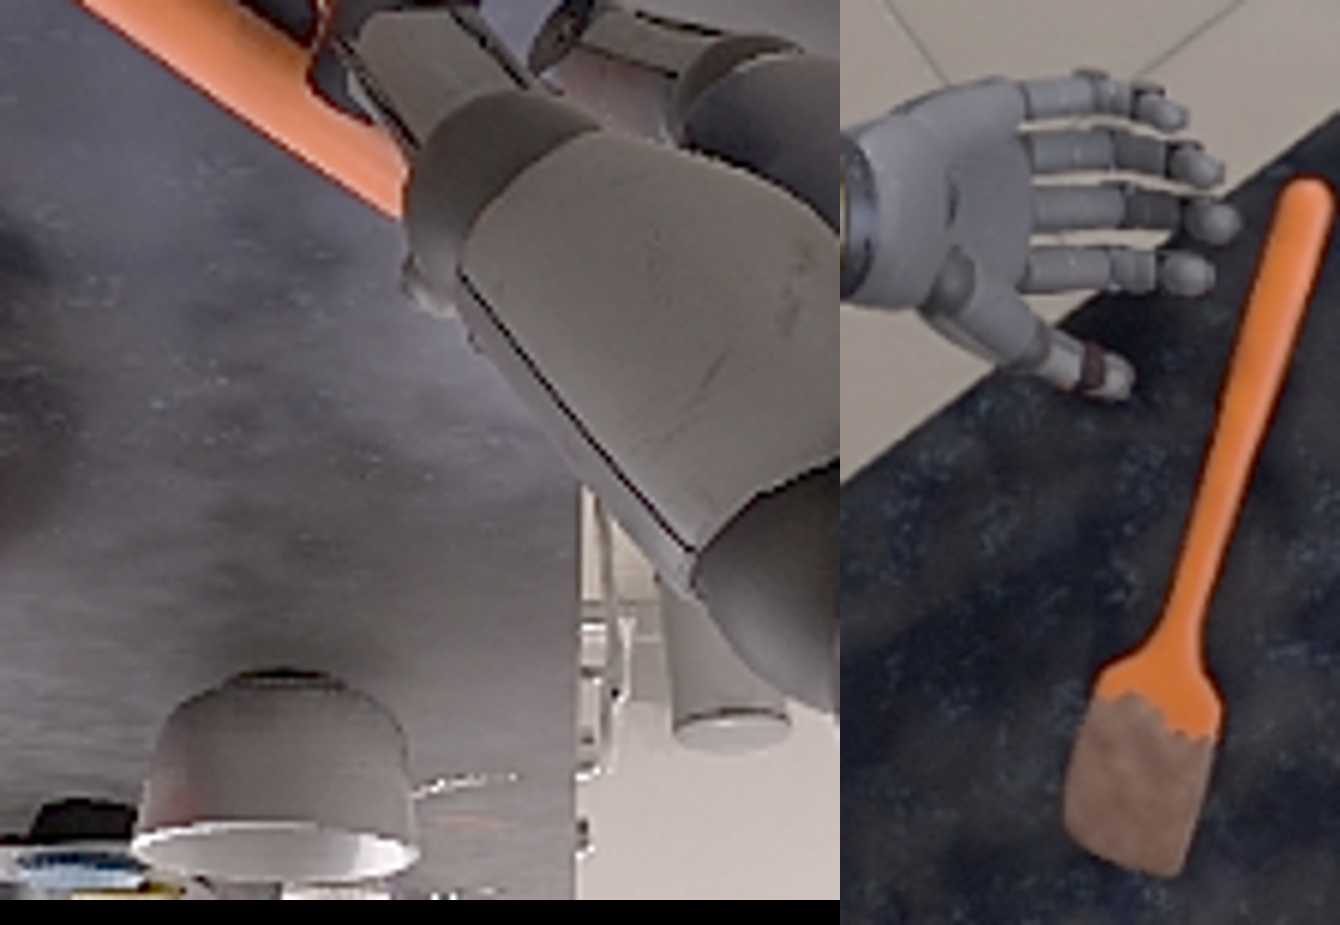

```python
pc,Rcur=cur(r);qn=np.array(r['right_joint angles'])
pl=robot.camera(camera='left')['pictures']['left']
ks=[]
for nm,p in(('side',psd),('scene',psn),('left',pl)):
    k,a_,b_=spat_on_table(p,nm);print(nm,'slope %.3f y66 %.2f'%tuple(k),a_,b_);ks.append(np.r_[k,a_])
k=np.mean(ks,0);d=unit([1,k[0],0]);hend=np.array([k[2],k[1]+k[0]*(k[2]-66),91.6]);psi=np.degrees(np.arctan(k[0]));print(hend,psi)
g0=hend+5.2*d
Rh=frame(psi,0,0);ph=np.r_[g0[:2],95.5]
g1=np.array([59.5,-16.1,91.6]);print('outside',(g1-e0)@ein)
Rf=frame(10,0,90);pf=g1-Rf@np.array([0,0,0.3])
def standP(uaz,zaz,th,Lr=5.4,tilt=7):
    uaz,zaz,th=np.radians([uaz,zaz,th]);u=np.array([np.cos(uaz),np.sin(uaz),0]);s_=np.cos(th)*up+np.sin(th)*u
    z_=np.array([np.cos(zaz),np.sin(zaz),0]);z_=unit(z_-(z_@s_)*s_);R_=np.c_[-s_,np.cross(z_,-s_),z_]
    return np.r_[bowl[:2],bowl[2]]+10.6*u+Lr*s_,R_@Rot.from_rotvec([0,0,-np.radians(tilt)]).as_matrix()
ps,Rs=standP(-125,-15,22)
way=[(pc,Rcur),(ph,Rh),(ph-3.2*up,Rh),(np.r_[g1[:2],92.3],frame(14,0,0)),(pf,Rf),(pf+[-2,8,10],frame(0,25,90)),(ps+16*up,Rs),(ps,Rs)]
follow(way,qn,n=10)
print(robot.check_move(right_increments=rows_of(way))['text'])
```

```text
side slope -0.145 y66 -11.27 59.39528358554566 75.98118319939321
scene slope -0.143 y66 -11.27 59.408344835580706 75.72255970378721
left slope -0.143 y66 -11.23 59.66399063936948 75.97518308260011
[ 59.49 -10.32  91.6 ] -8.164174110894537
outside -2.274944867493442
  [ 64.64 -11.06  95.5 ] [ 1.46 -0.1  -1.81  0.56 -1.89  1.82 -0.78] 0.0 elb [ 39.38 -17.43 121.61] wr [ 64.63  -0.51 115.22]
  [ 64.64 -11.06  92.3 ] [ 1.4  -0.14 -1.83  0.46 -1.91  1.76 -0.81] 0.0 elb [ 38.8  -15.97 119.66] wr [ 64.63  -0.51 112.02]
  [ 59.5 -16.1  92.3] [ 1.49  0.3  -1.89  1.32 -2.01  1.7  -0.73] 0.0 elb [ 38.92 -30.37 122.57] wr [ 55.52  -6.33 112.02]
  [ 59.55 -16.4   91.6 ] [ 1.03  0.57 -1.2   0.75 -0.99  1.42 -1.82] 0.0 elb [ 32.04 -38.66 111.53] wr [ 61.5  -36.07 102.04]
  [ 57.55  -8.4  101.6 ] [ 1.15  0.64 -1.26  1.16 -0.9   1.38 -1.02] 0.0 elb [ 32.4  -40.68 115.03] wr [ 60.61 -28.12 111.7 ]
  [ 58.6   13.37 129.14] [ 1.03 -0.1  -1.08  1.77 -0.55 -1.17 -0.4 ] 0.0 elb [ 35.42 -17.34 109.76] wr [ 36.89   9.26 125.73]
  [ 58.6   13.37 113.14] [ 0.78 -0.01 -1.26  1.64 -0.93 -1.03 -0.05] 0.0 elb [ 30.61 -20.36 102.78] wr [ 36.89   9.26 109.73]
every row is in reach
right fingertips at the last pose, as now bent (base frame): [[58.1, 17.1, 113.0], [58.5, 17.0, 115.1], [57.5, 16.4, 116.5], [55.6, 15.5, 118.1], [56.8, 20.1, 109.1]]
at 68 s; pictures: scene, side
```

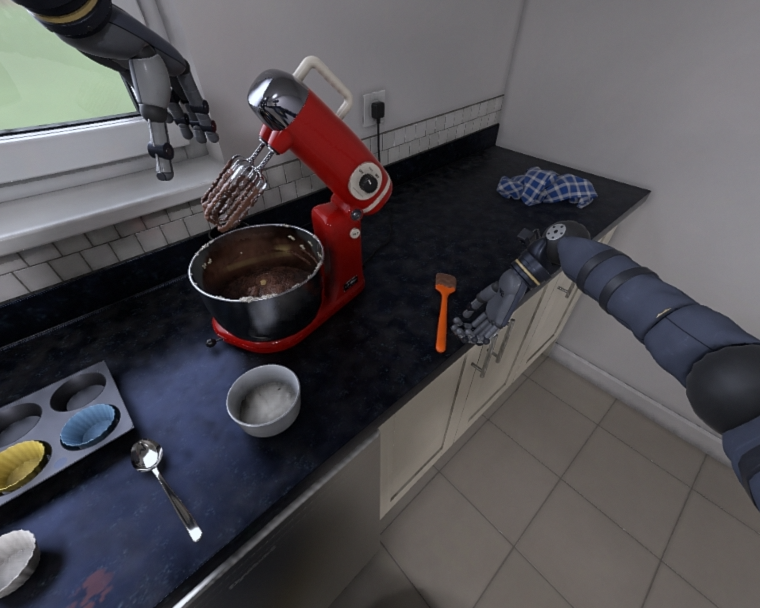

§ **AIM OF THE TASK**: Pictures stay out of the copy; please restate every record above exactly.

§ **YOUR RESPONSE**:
```python
pc,Rcur=cur(r);qn=np.array(r['right_joint angles'])
pl=robot.camera(camera='left')['pictures']['left']
ks=[]
for nm,p in(('side',psd),('scene',psn),('left',pl)):
    k,a_,b_=spat_on_table(p,nm);print(nm,'slope %.3f y66 %.2f'%tuple(k),a_,b_);ks.append(np.r_[k,a_])
k=np.mean(ks,0);d=unit([1,k[0],0]);hend=np.array([k[2],k[1]+k[0]*(k[2]-66),91.6]);psi=np.degrees(np.arctan(k[0]));print(hend,psi)
g0=hend+5.2*d
Rh=frame(psi,0,0);ph=np.r_[g0[:2],95.5]
g1=np.array([59.5,-16.1,91.6]);print('outside',(g1-e0)@ein)
Rf=frame(10,0,90);pf=g1-Rf@np.array([0,0,0.3])
def standP(uaz,zaz,th,Lr=5.4,tilt=7):
    uaz,zaz,th=np.radians([uaz,zaz,th]);u=np.array([np.cos(uaz),np.sin(uaz),0]);s_=np.cos(th)*up+np.sin(th)*u
    z_=np.array([np.cos(zaz),np.sin(zaz),0]);z_=unit(z_-(z_@s_)*s_);R_=np.c_[-s_,np.cross(z_,-s_),z_]
    return np.r_[bowl[:2],bowl[2]]+10.6*u+Lr*s_,R_@Rot.from_rotvec([0,0,-np.radians(tilt)]).as_matrix()
ps,Rs=standP(-125,-15,22)
way=[(pc,Rcur),(ph,Rh),(ph-3.2*up,Rh),(np.r_[g1[:2],92.3],frame(14,0,0)),(pf,Rf),(pf+[-2,8,10],frame(0,25,90)),(ps+16*up,Rs),(ps,Rs)]
follow(way,qn,n=10)
print(robot.check_move(right_increments=rows_of(way))['text'])
```

```text
side slope -0.145 y66 -11.27 59.39528358554566 75.98118319939321
scene slope -0.143 y66 -11.27 59.408344835580706 75.72255970378721
left slope -0.143 y66 -11.23 59.66399063936948 75.97518308260011
[ 59.49 -10.32  91.6 ] -8.164174110894537
outside -2.274944867493442
  [ 64.64 -11.06  95.5 ] [ 1.46 -0.1  -1.81  0.56 -1.89  1.82 -0.78] 0.0 elb [ 39.38 -17.43 121.61] wr [ 64.63  -0.51 115.22]
  [ 64.64 -11.06  92.3 ] [ 1.4  -0.14 -1.83  0.46 -1.91  1.76 -0.81] 0.0 elb [ 38.8  -15.97 119.66] wr [ 64.63  -0.51 112.02]
  [ 59.5 -16.1  92.3] [ 1.49  0.3  -1.89  1.32 -2.01  1.7  -0.73] 0.0 elb [ 38.92 -30.37 122.57] wr [ 55.52  -6.33 112.02]
  [ 59.55 -16.4   91.6 ] [ 1.03  0.57 -1.2   0.75 -0.99  1.42 -1.82] 0.0 elb [ 32.04 -38.66 111.53] wr [ 61.5  -36.07 102.04]
  [ 57.55  -8.4  101.6 ] [ 1.15  0.64 -1.26  1.16 -0.9   1.38 -1.02] 0.0 elb [ 32.4  -40.68 115.03] wr [ 60.61 -28.12 111.7 ]
  [ 58.6   13.37 129.14] [ 1.03 -0.1  -1.08  1.77 -0.55 -1.17 -0.4 ] 0.0 elb [ 35.42 -17.34 109.76] wr [ 36.89   9.26 125.73]
  [ 58.6   13.37 113.14] [ 0.78 -0.01 -1.26  1.64 -0.93 -1.03 -0.05] 0.0 elb [ 30.61 -20.36 102.78] wr [ 36.89   9.26 109.73]
every row is in reach
right fingertips at the last pose, as now bent (base frame): [[58.1, 17.1, 113.0], [58.5, 17.0, 115.1], [57.5, 16.4, 116.5], [55.6, 15.5, 118.1], [56.8, 20.1, 109.1]]
at 68 s; pictures: scene, side
```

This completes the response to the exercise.